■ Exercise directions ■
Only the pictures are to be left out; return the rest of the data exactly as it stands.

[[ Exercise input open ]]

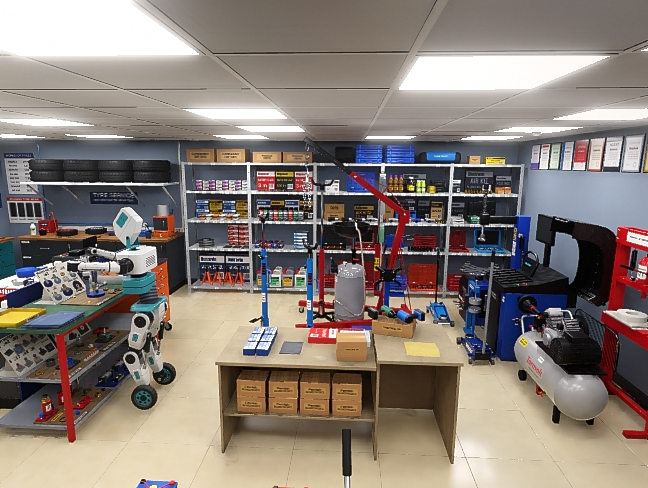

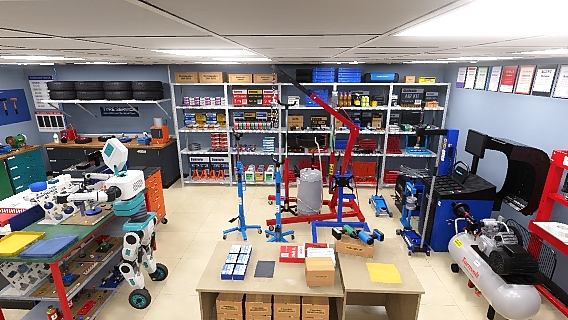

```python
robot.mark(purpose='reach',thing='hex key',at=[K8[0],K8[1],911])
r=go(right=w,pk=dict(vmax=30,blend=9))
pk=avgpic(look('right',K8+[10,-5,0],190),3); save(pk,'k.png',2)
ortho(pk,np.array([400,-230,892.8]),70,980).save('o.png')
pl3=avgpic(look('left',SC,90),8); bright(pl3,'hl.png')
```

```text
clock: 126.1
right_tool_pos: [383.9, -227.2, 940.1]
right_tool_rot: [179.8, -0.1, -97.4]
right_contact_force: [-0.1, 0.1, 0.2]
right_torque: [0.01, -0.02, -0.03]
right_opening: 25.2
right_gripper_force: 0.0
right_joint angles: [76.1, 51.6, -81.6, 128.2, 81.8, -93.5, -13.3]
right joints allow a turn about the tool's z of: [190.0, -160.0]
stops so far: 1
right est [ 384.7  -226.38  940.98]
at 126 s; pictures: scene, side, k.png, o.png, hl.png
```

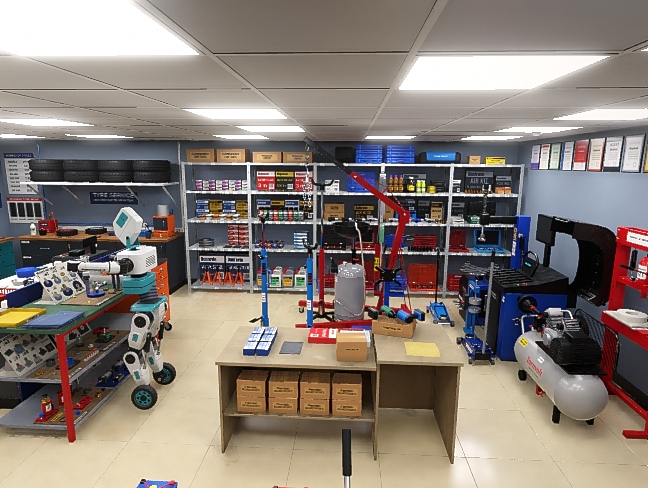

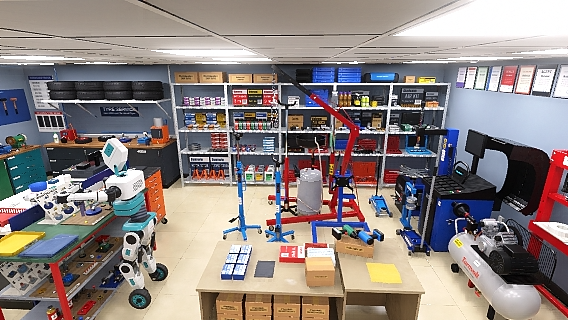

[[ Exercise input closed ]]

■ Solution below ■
```python
robot.mark(purpose='reach',thing='hex key',at=[K8[0],K8[1],911])
r=go(right=w,pk=dict(vmax=30,blend=9))
pk=avgpic(look('right',K8+[10,-5,0],190),3); save(pk,'k.png',2)
ortho(pk,np.array([400,-230,892.8]),70,980).save('o.png')
pl3=avgpic(look('left',SC,90),8); bright(pl3,'hl.png')
```

```text
clock: 126.1
right_tool_pos: [383.9, -227.2, 940.1]
right_tool_rot: [179.8, -0.1, -97.4]
right_contact_force: [-0.1, 0.1, 0.2]
right_torque: [0.01, -0.02, -0.03]
right_opening: 25.2
right_gripper_force: 0.0
right_joint angles: [76.1, 51.6, -81.6, 128.2, 81.8, -93.5, -13.3]
right joints allow a turn about the tool's z of: [190.0, -160.0]
stops so far: 1
right est [ 384.7  -226.38  940.98]
at 126 s; pictures: scene, side, k.png, o.png, hl.png
```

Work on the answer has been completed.